A plurality of small holes 321 for jetting coolant for cooling the outside of the joint 10 are provided on the inner surface of the joint 10 .

Now, one embodiment of the operation of the apparatus configured as described above will be described.

First, the joint 10 is placed on the insulating spacer 33 with its end face facing down. Next, a required amount of coolant is injected from the small holes 311 and 321 for coolant injection. Next, the joint 10 is heated using a high frequency heating coil 20 according to a predetermined heating schedule. In this case, the current value, frequency, time, etc. are determined by the joint that is the object to be heated.

After heating for a predetermined period of time, a cooling liquid is jetted out from the upper end opening of the cooling tube 34 to rapidly cool and harden the joint.

Note that even after quenching, the injection of the cooling liquid from the small holes 311 and 321 for injection of the cooling liquid is continued if necessary.

(f) Effects Since the induction hardening apparatus according to the present invention has an insulating spacer between the joint and the pedestal, spark discharge as seen in the prior art does not occur.

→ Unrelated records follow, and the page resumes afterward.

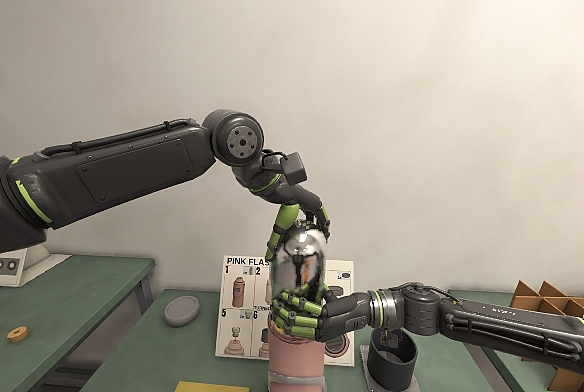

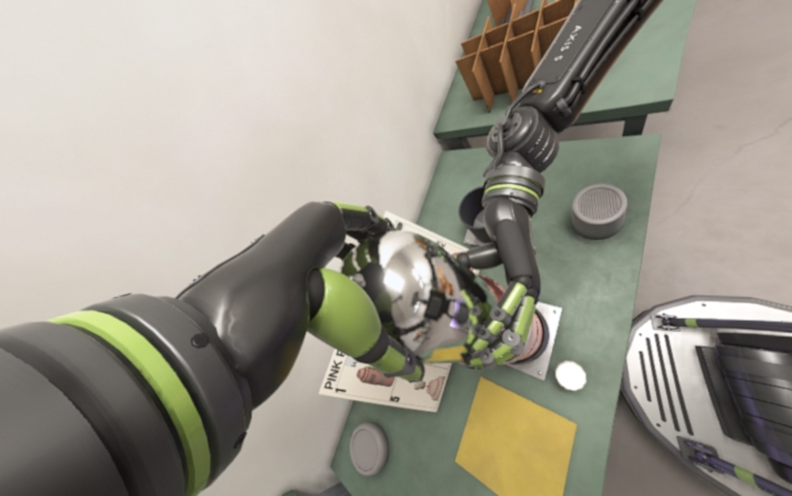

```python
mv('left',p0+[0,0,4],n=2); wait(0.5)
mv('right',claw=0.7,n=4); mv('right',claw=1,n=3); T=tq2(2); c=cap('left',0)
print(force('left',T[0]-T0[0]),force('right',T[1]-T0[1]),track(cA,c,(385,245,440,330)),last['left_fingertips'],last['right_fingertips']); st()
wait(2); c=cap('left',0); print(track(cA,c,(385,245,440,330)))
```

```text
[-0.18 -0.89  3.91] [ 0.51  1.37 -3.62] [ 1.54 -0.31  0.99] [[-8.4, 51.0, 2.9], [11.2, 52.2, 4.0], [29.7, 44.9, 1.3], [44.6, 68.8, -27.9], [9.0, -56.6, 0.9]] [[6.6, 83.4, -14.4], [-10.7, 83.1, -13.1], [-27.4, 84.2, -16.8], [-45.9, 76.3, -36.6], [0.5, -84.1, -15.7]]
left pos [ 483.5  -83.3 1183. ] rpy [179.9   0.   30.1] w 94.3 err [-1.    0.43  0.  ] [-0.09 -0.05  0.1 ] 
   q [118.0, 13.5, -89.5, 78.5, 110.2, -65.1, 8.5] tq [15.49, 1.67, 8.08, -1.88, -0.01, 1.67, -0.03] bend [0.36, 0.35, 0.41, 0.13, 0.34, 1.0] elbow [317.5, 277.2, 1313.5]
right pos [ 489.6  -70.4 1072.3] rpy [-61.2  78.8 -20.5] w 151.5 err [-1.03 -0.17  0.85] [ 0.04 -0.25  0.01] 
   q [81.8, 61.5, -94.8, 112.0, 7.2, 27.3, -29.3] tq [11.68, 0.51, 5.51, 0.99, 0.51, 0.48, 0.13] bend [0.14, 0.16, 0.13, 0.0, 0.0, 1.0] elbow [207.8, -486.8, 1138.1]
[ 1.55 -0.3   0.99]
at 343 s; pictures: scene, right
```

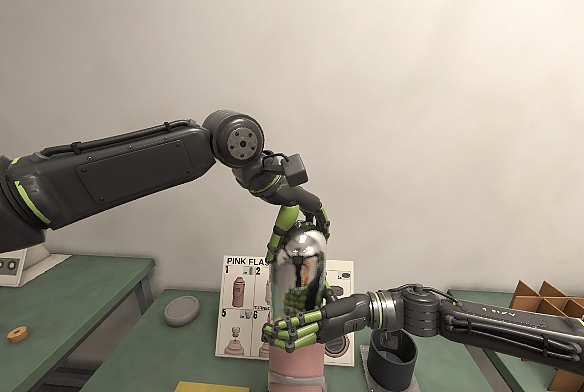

Further, during heating of the joint, the coolant jetted out from the small coolant jetting hole 311 sufficiently cools the end face of the joint. Furthermore, the cooling liquid from the cooling liquid injection small hole 321 flows in the axial direction of the joint through the gap between the joint and the pedestal, and as a result, it sufficiently cools not only the outside of the joint but also its end face, as described above. The transfer surface can be reliably hardened without overheating or melting the specific end surface.

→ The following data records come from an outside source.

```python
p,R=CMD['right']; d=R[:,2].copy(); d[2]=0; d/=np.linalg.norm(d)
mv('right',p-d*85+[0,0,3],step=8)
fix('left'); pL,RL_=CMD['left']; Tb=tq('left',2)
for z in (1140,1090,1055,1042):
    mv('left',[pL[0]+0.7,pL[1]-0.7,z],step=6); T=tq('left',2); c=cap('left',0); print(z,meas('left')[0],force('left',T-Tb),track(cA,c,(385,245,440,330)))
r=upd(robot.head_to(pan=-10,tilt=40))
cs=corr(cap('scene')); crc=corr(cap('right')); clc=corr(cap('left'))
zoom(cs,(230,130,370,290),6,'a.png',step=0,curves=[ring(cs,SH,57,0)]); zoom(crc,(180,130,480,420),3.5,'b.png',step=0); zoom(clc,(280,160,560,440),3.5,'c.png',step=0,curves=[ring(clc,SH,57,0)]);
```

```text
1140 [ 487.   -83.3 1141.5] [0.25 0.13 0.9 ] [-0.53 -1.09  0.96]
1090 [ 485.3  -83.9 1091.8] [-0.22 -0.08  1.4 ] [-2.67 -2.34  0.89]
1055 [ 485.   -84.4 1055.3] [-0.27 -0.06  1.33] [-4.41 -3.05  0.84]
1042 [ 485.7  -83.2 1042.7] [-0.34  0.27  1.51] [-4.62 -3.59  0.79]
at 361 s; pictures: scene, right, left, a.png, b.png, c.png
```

[Brief explanation of drawings]

Fig. 1 is a perspective view of the main part of a joint which is an object to be heated related to the present invention, Fig. 2 is a high frequency heating coil which is a component of an induction hardening apparatus which is an embodiment of the present invention, and Fig. 3 is a Fig. 3 is a vertical sectional view showing the main parts when the joint is set in the induction hardening apparatus and is operated; 10... joint, 20... high frequency heating coil, 31... cradle, 311, 321... small hole for cooling liquid injection, 33... insulating spacer, 34... cooling tube.

Claims (1)

[Claims] 1. An induction hardening device for an integral constant velocity joint, which includes: a high frequency heating coil placed in a cavity of the integral constant velocity joint; a cooling liquid injection means for rapidly cooling the cavity for hardening; and an integral constant velocity joint. A pedestal on which the pedestal is placed, a means for insulating and isolating the pedestal and the integrated constant velocity joint at a predetermined interval, and an injection hole in the jacket provided externally and an injection hole provided approximately perpendicular to the pedestal, the integrated type etc. An induction hardening device characterized by comprising means for cooling an end face of a quick joint.